Ammonia Binding to the Oxygen-Evolving Complex Probed by High-Energy Resolution Fluorescence Detected X-Ray Absorption Spectroscopy

The insertion pathways and binding sites of substrate water molecules at the catalytic Mn4CaO5 cluster of the oxygen-evolving complex (OEC) in photosystem II (PSII) remain a fundamentally unresolved question toward understanding biological water oxidation. To address this question, small molecules have been employed as "water analogues" to probe substrate binding to the OEC. In this context, the binding of ammonia has been extensively investigated and discussed using spectroscopic, structural, and quantum chemical methods, but a definitive answer regarding the ammonia binding site has not yet been achieved.

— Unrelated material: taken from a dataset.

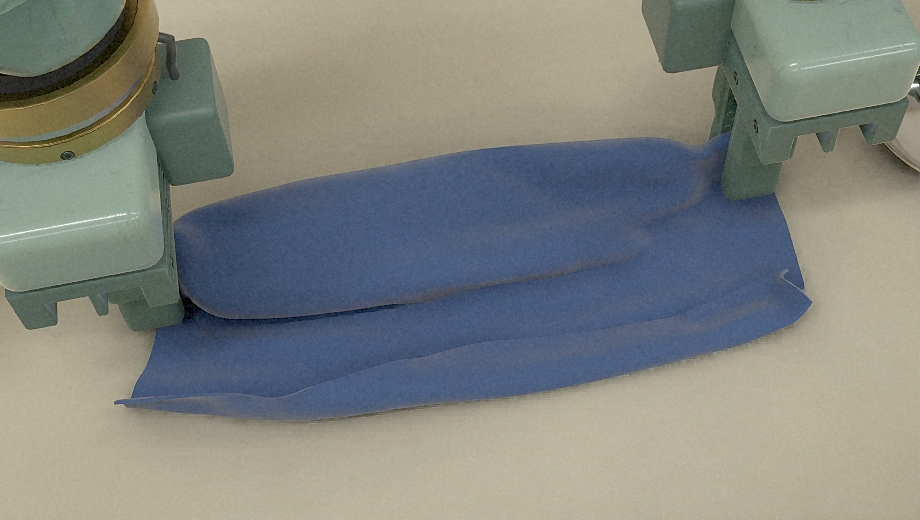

Herein, we present high-energy resolution fluorescence detected (HERFD) Mn K-edge X-ray absorption spectroscopy (XAS) in ammonia-treated S2 state samples of the OEC. Pre-edge features were correlated with possible structural models with the aid of quantum chemical calculations. The comparison of calculated and experimental difference spectra between the native and ammonia-treated samples allows us to evaluate different modes of ammonia interaction with the OEC. The combined spectroscopic and theoretical investigation suggests the substitution of the terminal water ligand W2 on Mn4 as the most plausible ammonia binding mode, followed closely by the substitution of the second terminal water ligand (W1), and the coordination of ammonia on Mn1 as a sixth ligand. Our results are in line with the leading interpretations of other spectroscopic and kinetic studies, converging on the conclusion that the Mn4 ion is either the most accessible or the strongest binding site for substrate analogues.